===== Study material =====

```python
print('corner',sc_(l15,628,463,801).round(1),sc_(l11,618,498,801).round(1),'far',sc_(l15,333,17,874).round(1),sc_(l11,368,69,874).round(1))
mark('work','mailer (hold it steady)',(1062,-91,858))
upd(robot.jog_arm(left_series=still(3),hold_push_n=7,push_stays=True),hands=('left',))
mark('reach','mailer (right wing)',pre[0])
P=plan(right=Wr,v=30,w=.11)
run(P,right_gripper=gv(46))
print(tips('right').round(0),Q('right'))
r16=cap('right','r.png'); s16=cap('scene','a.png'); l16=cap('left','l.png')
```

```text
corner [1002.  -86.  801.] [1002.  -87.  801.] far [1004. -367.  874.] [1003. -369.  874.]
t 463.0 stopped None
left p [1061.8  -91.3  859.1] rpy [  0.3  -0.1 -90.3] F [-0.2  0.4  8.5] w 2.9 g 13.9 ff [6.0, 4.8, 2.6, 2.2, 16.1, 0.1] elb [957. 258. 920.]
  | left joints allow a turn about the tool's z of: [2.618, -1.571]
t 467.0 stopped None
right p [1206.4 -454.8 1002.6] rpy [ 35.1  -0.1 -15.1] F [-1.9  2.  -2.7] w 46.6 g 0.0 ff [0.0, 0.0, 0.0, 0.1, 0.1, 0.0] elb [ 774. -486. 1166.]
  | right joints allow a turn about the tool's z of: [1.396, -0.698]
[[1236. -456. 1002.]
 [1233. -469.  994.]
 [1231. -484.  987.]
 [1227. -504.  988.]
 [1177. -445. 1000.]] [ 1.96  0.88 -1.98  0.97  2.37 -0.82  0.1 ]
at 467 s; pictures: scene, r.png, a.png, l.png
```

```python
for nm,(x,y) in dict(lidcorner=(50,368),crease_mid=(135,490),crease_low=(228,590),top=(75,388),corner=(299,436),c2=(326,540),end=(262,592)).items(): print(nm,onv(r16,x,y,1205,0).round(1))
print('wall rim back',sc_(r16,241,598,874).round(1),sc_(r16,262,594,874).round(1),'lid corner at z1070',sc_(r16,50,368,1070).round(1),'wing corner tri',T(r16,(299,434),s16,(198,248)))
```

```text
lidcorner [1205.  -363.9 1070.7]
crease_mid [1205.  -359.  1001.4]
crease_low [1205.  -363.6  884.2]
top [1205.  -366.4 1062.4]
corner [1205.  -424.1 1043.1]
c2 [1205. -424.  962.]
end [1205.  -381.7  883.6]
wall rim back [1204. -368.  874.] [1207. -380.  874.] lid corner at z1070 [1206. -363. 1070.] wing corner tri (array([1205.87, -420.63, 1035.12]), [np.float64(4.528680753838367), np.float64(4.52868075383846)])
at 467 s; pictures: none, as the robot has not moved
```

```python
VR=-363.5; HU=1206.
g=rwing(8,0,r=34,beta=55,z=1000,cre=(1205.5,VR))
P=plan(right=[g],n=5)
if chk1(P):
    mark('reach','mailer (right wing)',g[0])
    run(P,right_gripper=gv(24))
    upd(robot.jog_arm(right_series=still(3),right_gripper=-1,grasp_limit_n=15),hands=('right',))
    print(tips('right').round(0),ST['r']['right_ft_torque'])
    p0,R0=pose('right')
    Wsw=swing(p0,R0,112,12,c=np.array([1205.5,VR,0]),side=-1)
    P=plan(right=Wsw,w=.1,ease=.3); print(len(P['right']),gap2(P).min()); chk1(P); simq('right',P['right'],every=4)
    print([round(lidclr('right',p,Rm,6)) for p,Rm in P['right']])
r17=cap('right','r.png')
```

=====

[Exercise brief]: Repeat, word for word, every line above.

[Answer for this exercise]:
```python
print('corner',sc_(l15,628,463,801).round(1),sc_(l11,618,498,801).round(1),'far',sc_(l15,333,17,874).round(1),sc_(l11,368,69,874).round(1))
mark('work','mailer (hold it steady)',(1062,-91,858))
upd(robot.jog_arm(left_series=still(3),hold_push_n=7,push_stays=True),hands=('left',))
mark('reach','mailer (right wing)',pre[0])
P=plan(right=Wr,v=30,w=.11)
run(P,right_gripper=gv(46))
print(tips('right').round(0),Q('right'))
r16=cap('right','r.png'); s16=cap('scene','a.png'); l16=cap('left','l.png')
```

```text
corner [1002.  -86.  801.] [1002.  -87.  801.] far [1004. -367.  874.] [1003. -369.  874.]
t 463.0 stopped None
left p [1061.8  -91.3  859.1] rpy [  0.3  -0.1 -90.3] F [-0.2  0.4  8.5] w 2.9 g 13.9 ff [6.0, 4.8, 2.6, 2.2, 16.1, 0.1] elb [957. 258. 920.]
  | left joints allow a turn about the tool's z of: [2.618, -1.571]
t 467.0 stopped None
right p [1206.4 -454.8 1002.6] rpy [ 35.1  -0.1 -15.1] F [-1.9  2.  -2.7] w 46.6 g 0.0 ff [0.0, 0.0, 0.0, 0.1, 0.1, 0.0] elb [ 774. -486. 1166.]
  | right joints allow a turn about the tool's z of: [1.396, -0.698]
[[1236. -456. 1002.]
 [1233. -469.  994.]
 [1231. -484.  987.]
 [1227. -504.  988.]
 [1177. -445. 1000.]] [ 1.96  0.88 -1.98  0.97  2.37 -0.82  0.1 ]
at 467 s; pictures: scene, r.png, a.png, l.png
```

```python
for nm,(x,y) in dict(lidcorner=(50,368),crease_mid=(135,490),crease_low=(228,590),top=(75,388),corner=(299,436),c2=(326,540),end=(262,592)).items(): print(nm,onv(r16,x,y,1205,0).round(1))
print('wall rim back',sc_(r16,241,598,874).round(1),sc_(r16,262,594,874).round(1),'lid corner at z1070',sc_(r16,50,368,1070).round(1),'wing corner tri',T(r16,(299,434),s16,(198,248)))
```

```text
lidcorner [1205.  -363.9 1070.7]
crease_mid [1205.  -359.  1001.4]
crease_low [1205.  -363.6  884.2]
top [1205.  -366.4 1062.4]
corner [1205.  -424.1 1043.1]
c2 [1205. -424.  962.]
end [1205.  -381.7  883.6]
wall rim back [1204. -368.  874.] [1207. -380.  874.] lid corner at z1070 [1206. -363. 1070.] wing corner tri (array([1205.87, -420.63, 1035.12]), [np.float64(4.528680753838367), np.float64(4.52868075383846)])
at 467 s; pictures: none, as the robot has not moved
```

```python
VR=-363.5; HU=1206.
g=rwing(8,0,r=34,beta=55,z=1000,cre=(1205.5,VR))
P=plan(right=[g],n=5)
if chk1(P):
    mark('reach','mailer (right wing)',g[0])
    run(P,right_gripper=gv(24))
    upd(robot.jog_arm(right_series=still(3),right_gripper=-1,grasp_limit_n=15),hands=('right',))
    print(tips('right').round(0),ST['r']['right_ft_torque'])
    p0,R0=pose('right')
    Wsw=swing(p0,R0,112,12,c=np.array([1205.5,VR,0]),side=-1)
    P=plan(right=Wsw,w=.1,ease=.3); print(len(P['right']),gap2(P).min()); chk1(P); simq('right',P['right'],every=4)
    print([round(lidclr('right',p,Rm,6)) for p,Rm in P['right']])
r17=cap('right','r.png')
```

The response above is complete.